From here, it would be easy enough to kit the system out with persistence either using flat files or a database and to extend functionality in all sorts of ways. For my own purposes, for example, I will probably create myself a mini-ChatGPT enhanced to read Web pages and files. Persistance would also be useful for a couple of reasons. My command-line application is able to keep the message context in memory – but a Web app would need to restore state for every request. Also, persistence would allow me to return to conversations over time.

Trying it out

It’s possible that the author interviews AI for article trope is already fast becoming a cliche. However, in an article that builds a simple chat bot, I guess it can be forgiven. Here’s my conversation with the AI using the code developed above.

USER > I have written an article on using your engine from PHP. I have covered.

ASSISTANT > That sounds great! It’s always helpful to have resources that cover using OpenAI’s API from different programming languages. Can you share some details about what you covered in your article about using the OpenAI API from PHP? I’d be happy to hear more about it.
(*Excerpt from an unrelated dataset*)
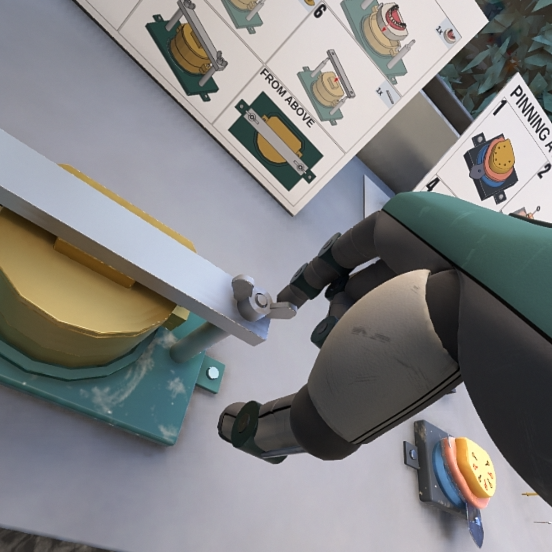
USER > Yes, sorry I hit return too fast. I have covered: the differences between chat and completion. The POST /chat/completion endpoint. I have created a class for managing message history, an API class, a controller and a CLI script. I’m now ready to wrap things up. What should I include to bring things to a close?

ASSISTANT > Great job! Here are a few things you could include to wrap up your article:

  1. A summary of the key points covered in the article: This will help readers to quickly understand what they can expect to learn from your article.

  2. A conclusion: You could use this section to summarize the main takeaways from your article and emphasize the importance of using OpenAI’s API from PHP.

  3. Next steps: Consider providing some guidance on where readers can go next to continue learning about OpenAI’s API or related topics. For example, you could suggest checking out OpenAI’s documentation for more information or exploring other programming languages that can be used with the API.

  4. Code samples: You could include a few code samples to illustrate how to use the API from PHP. This will help readers to better understand the concepts covered in your article.

  5. Acknowledgements: If you used any resources or received help from anyone while writing your article, be sure to acknowledge them in this section.

Overall, the goal of your conclusion should be to leave readers feeling informed and empowered to start using OpenAI’s API from PHP in their own projects.

USER > Thanks. I will use your reply in my article with attribution.

ASSISTANT > You’re welcome! It’s great to hear that my suggestions were helpful. And thank you for attributing my input in your article - I appreciate it! Let me know if there’s anything else I can do to assist you.

Conclusion

To take a couple of the AI’s cues, then: you can find more information about the API at the OpenAI documentation site. The Open AI PHP SDK documentation is also worth checking out.

You can find source code for all my recent articles on GitHub. The code for this article is in the 012-gpt-chatbot directory.